April in Leipzig

Lili LamengSicher ist der „April in Paris“ ganz wunderbar, ich war vor langer Zeit um Ostern dort, zeitgleich mit vielen anderen, die den Song kennen oder eine Gruppenreise gebucht hatten. Und es stimmt, das Frühjahr ist in Paris einfach himmlisch, wenn man in ausreichendem Maße der französischen Sprache mächtig ist und somit gelassen die Reize der Stadt der Liebenden genießen und dort im impressionistisch anmutenden Sonnenschein in den Tuilerien lustwandeln kann.

Das Internet versucht, mir den Frühlingssong in Verstümmelung für mein Handy anzupreisen, gleich daneben eine Anzeige: „Verhütung war gestern“. Was meinen die? Dass man, wenn man „April in Paris“ hört, nur noch den Frühlingsgefühlen gehorchen soll, einfach so, mit allem Drum und Dran? Vor allem zur Zeit der Kastanienblüte, wie es in dem Song heißt, also dieser Tage? Im Auewald gleich bei mir um die Ecke blühen sie fast schon, die Kastanien. Kann man „April in Paris“ auf Leipzig übertragen?
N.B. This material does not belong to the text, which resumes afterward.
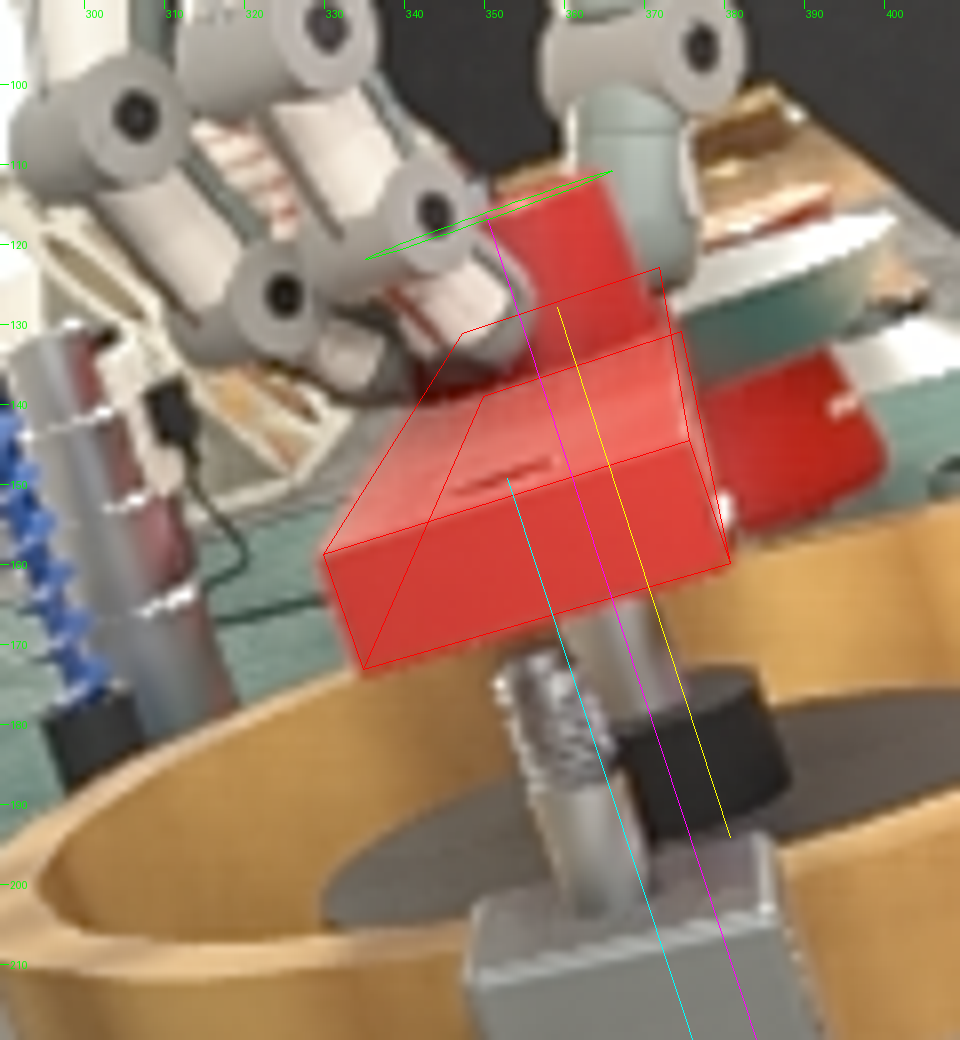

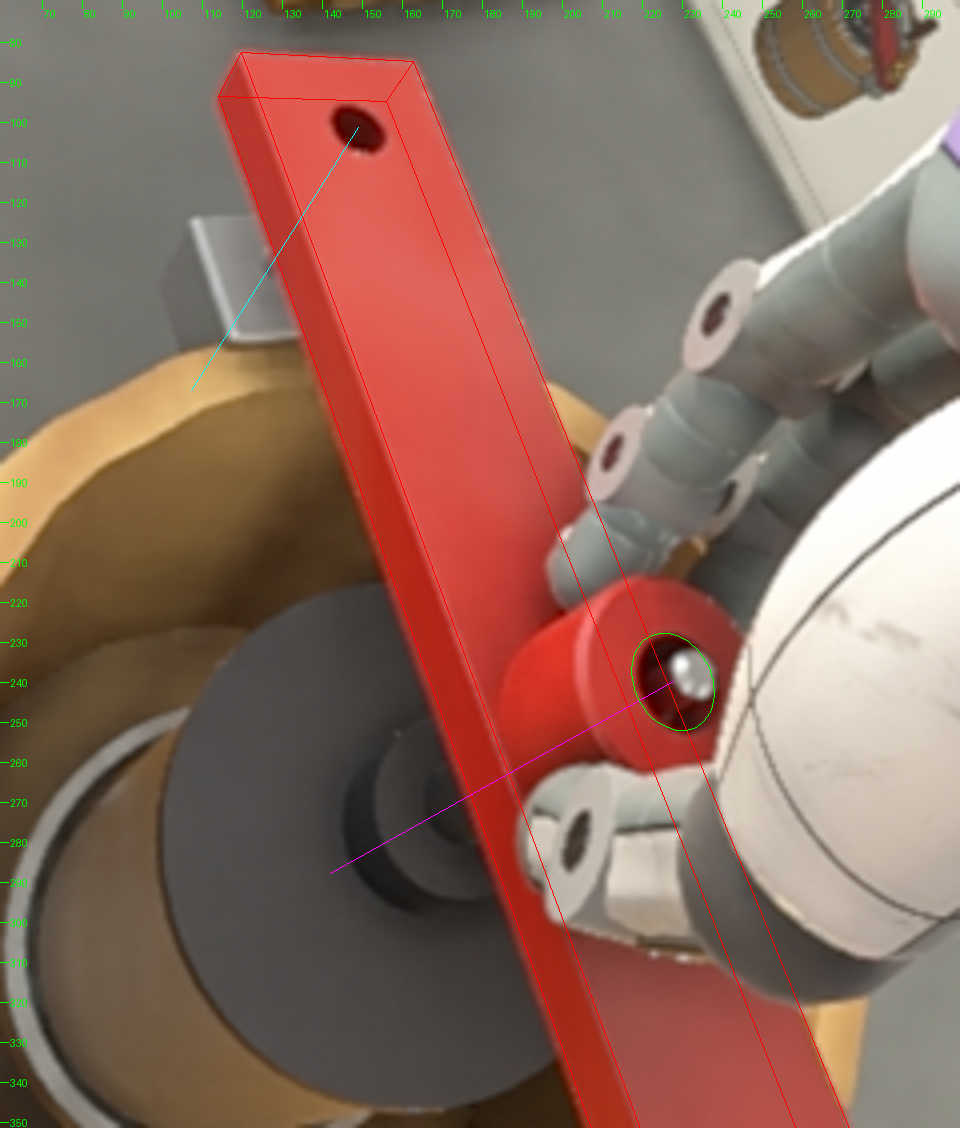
Es ist auch hier wunderschön, allerdings kenne ich keinen Jazzsong, der in Leipzig spielt, dafür hat aber ja Bach hier gewirkt, auch zu Osterzeiten, nur ging es da vordergründig nicht um den Monat, der auch Wandelmonat oder Launing genannt wurde.

Achtung also, sage ich mir, Launing, nicht mit mir. Vielleicht gilt für den April, was für Paris gilt, egal, ob in der Stadt der Liebe oder in Leipzig, wir hier nennen die Bachstadt L.E., in Anlehnung an eine andere Weltstadt, L.A. Schließlich heißt es auch in „Under Paris Skies“: „Stranger beware, there’s love in the air under Paris skies. Try to be smart and don’t let your heart catch on fire.“ Ich versuche also, trotz blühenden Flieders meinen Verstand beisammen zu halten.

Im März fällt das leicht, doch jetzt? Lese ich doch, dass sich der Name Paris möglicherweise auch auf die sich öffnenden Knospen im Frühling bezieht, falls man ihn vom Lateinischen aperire („öffnen“) herleitet. Keinesfalls werde ich mich gehen lassen, will ich doch später nicht klagen wie in „Paris Skies“: „I wasn’t smart and I lost my heart under Paris skies. Don’t ever be a heartbroken stranger like me.“

Ich hätte mich auch ablenken können, gerade am letzten Wochenende fand hier ein Marathonlauf statt, doch dafür hätte ich spätestens im Dezember mit dem Training beginnen müssen, zwischen Adventssternebasteln, dem Spielen auf Weihnachtsfeiern und Backen.

Doch ich tröste mich damit, dass es vielleicht ausschließlich die Kombination Paris/April ist, die einen, sollte man sich von den Kastanienblüten irritieren lassen, dann gegen Ende des Sommers reuig werden lässt. Meine Recherche allerdings gibt mir nicht so viel Hoffnung. Da gibt es ein Buch mit dem Titel „Liederliches Leipzig – Noten und Liedtexte zum Stadtrundgang“. Das veranlasst mich, auf der Hut zu bleiben, zumal man als Musikerin von vornherein dem Verdacht der Liederlichkeit ausgesetzt ist. Ich lenke mich mit Gehirnjogging ab, übe Skalen und versuche zu verinnerlichen und zu begreifen, dass der April mit demselben Wochentag wie der Juli beginnt und in Schaltjahren auch wie der Januar.